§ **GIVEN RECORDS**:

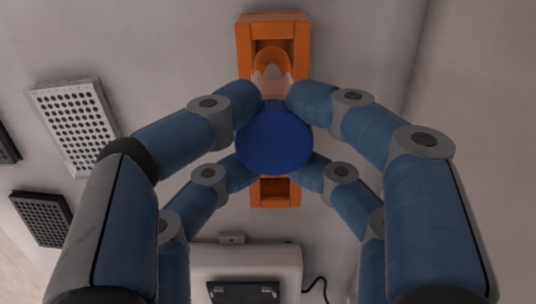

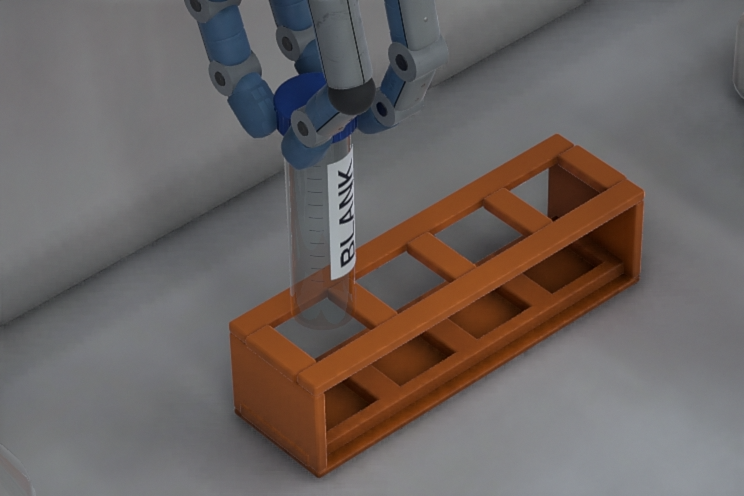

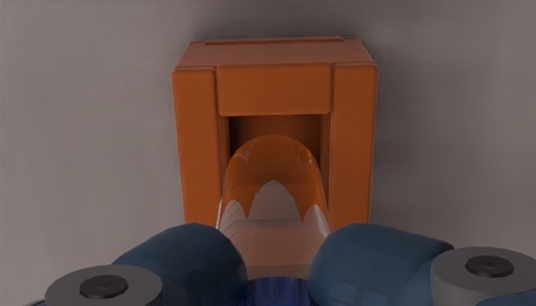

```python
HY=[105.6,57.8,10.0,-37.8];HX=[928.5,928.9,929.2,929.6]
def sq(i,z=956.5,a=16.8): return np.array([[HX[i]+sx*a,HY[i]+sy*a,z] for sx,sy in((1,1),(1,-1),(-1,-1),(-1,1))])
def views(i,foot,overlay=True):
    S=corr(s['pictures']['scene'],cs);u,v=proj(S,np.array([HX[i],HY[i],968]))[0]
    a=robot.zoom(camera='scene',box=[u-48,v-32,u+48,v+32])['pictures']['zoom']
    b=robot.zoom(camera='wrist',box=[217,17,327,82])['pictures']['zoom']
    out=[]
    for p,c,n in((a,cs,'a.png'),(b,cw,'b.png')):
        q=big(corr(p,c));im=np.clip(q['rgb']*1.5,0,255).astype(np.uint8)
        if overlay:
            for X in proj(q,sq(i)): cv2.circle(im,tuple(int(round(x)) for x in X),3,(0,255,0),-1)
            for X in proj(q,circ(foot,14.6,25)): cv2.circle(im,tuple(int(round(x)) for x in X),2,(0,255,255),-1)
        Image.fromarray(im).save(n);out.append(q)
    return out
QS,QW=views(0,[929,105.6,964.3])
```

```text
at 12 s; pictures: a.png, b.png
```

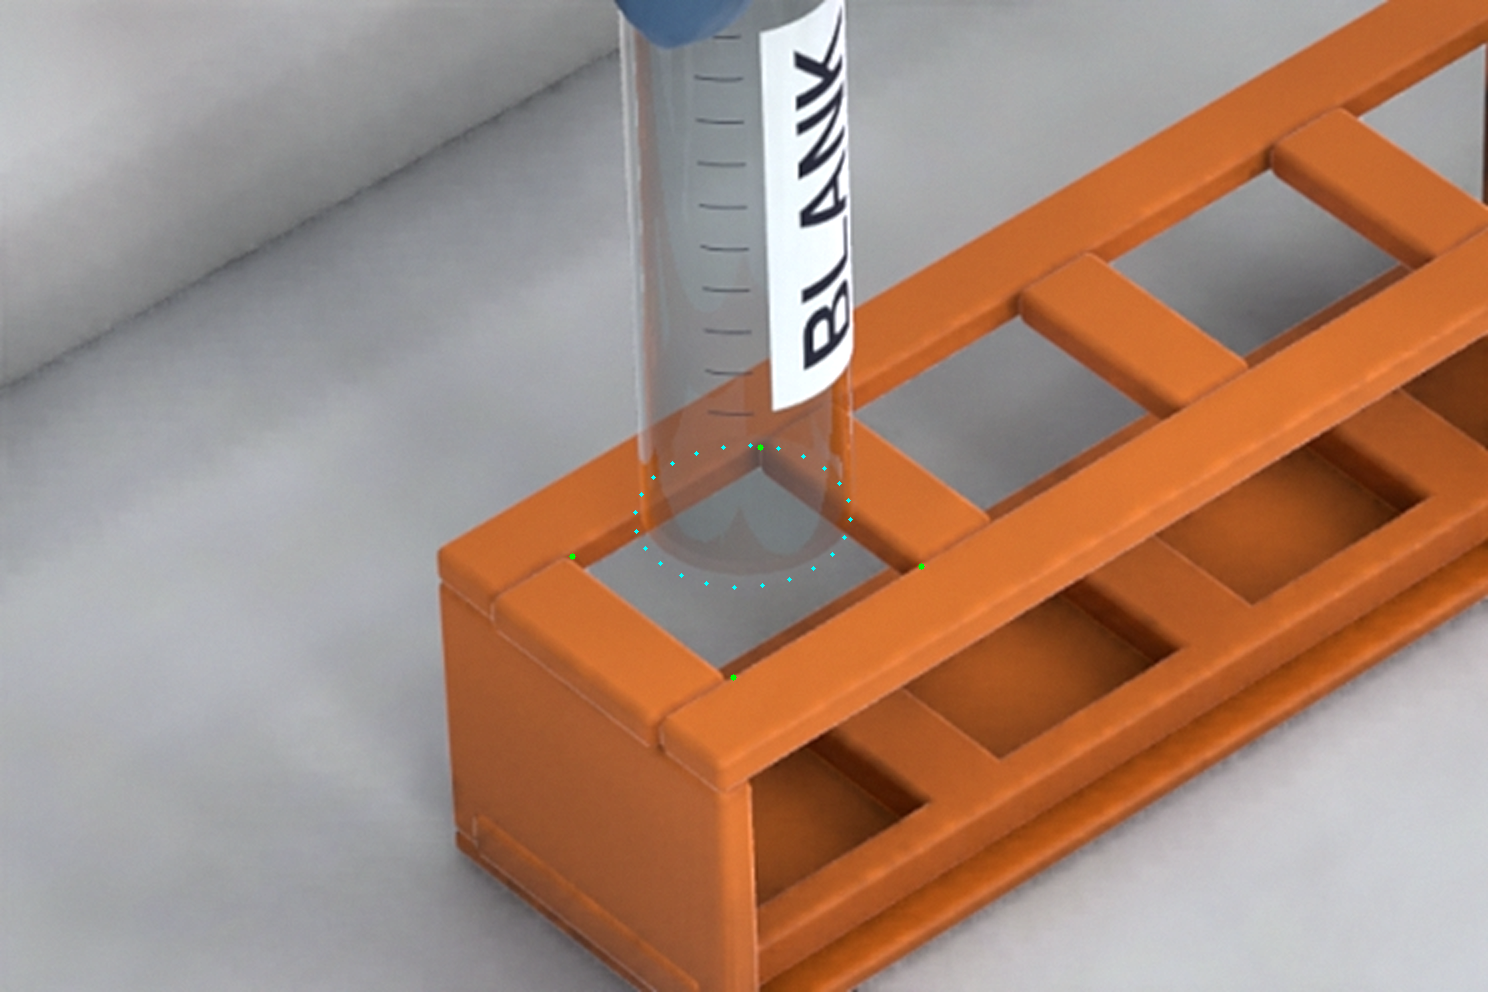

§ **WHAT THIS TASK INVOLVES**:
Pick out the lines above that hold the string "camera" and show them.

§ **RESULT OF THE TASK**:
    a=robot.zoom(camera='scene',box=[u-48,v-32,u+48,v+32])['pictures']['zoom']
    b=robot.zoom(camera='wrist',box=[217,17,327,82])['pictures']['zoom']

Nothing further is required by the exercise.